O segundo aspecto importante em relação ao politeísmo dos valores é o fato de que os antagonismos ou as tensões apresentadas entre esferas tenderam potencialmente a se mostrarem e se exacerbarem na proporção em que passaram a asseverar suas finalidades últimas.

Ao ganharem consistência na cultivação histórica, os fins perseguidos nas ações humanas configuram-se como se fossem exclusivos. Ainda que existam em co-presença e possam carregar aspectos comuns alusivos a uma mesma contemporaneidade – assim como firmarem apoios mútuos –, os fins cultivados não mais se confundem ou aceitam relações de subordinação a outras finalidades. Passam, pois, a experimentar um grau notável de nomadismo. Daí a imagem weberiana do “politeísmo de fins” como marca genética da cultura, mas alusiva, de modo especial, à modernidade e seu povoamento por múltiplos cursos de racionalizações que se afiguram como

76 “individualidades históricas”. (NOBRE, 2016, p. 156, aspas do autor).

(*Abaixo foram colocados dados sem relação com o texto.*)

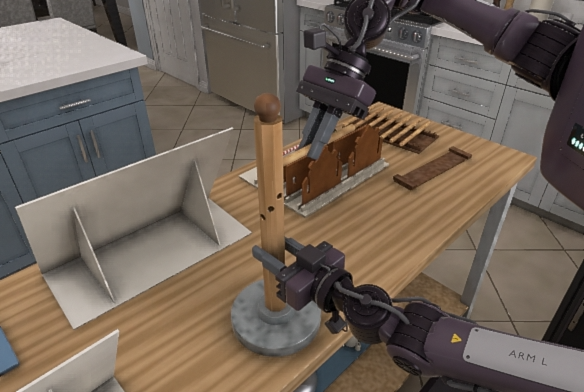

Desse modo, à medida que as “racionalizações do irracional” vão se tornando significativas, como a criação e o gozo, de modo a se imporem assumidamente e enlevadas de forma consciente, surge um distanciamento ético ou uma repulsa contundente das condutas que se posicionam antagonicamente. Como, por exemplo, é o caso da arte e do erotismo em relação ao cristianismo (NOBRE, 2016, p.157).

Entretanto, por esse ângulo, em relação ao exame dos resultados da valorização dos elementos irracionais e indomados da vida na modernidade, o interessante não são as tensões com a moral religiosa ou com as tradições. O importante são os conflitos típicos da contemporaneidade, suas disputas no interior de sua própria cultura, entre os estilos de vida que valorizam experiências, contravenções e atitudes, alternativamente aos arranjos do racionalismo de domínio do mundo.

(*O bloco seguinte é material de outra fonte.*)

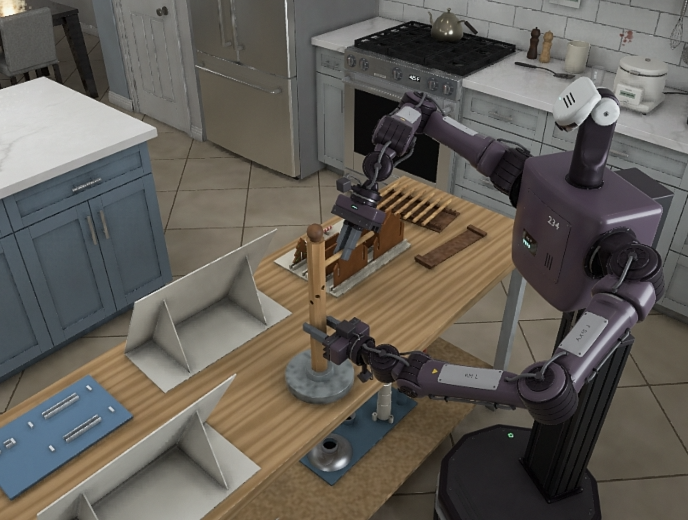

Assim, no cômputo geral das variadas racionalizações que configuram a modernidade do ponto de vista de Weber, estabelecem-se novas tensões relativas aos fins cultivados, explicitados e valorizados, especialmente a tensão entre cotidianidade racional e extracotidianidade irracional, entre vida mental e vida instintual, entre sentido profissional e sentido vital, entre disciplina e extravagância, entre adaptação e intempestividade, entre normalidade e excepcionalidade. [...]

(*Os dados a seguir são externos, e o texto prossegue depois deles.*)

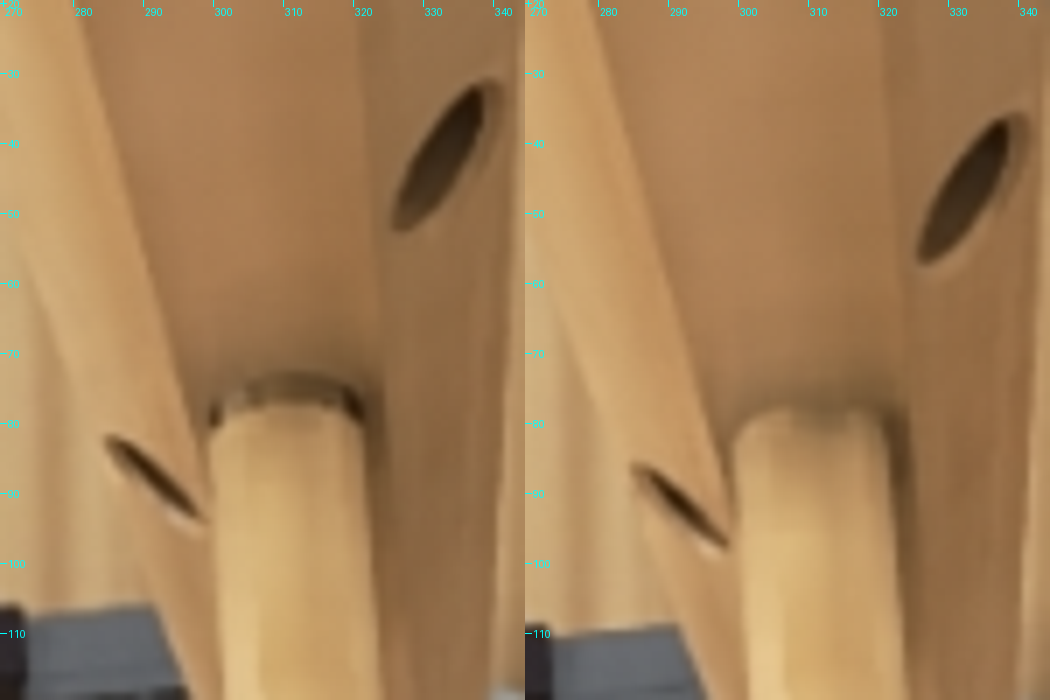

As perspectivas artística e erótica, como modos de vida cultivados em conversas de salões, narrativas literárias, performances existenciais, círculos eróticos, movimentos de contracultura, ideais libertinos ou transfiguradores da vida, todos eles estilos de vida que valorizam experiências, transgressões e deslocamentos são perspectivas que se apresentam, em simbologia e atitudes, como alternativas à manipulação do corpo e da alma pelas “frias mãos esqueléticas” do racionalismo de domínio do mundo (NOBRE, 2016, p. 159).

É exatamente esta a pista que deve ser perseguida, de que do conjunto das esferas tipicamente “irracionais”, ou mais precisamente, do desenvolvimento das racionalizações que possuem características mais valorativas, impulsionadas pelo contexto da “sociedade pós- industrial”, emergiu um hedonismo cultural que fortaleceu e reorientou a arte e o erotismo, transformando os estilos de vida, as experiências individuais e os ideais da modernidade, intensificando as tensões enumeradas acima por Nobre (2016). Esses são fenômenos afins com os processos de internalização e subjetivação identificados por Weber, bem como com a ascensão da individualidade moderna dotada de reflexividade e pautada na autorreferencialidade do indivíduo. Assim, para além da hegemonia da racionalidade, esses elementos culturais passariam a influenciar de forma contundente as demais esferas da vida social.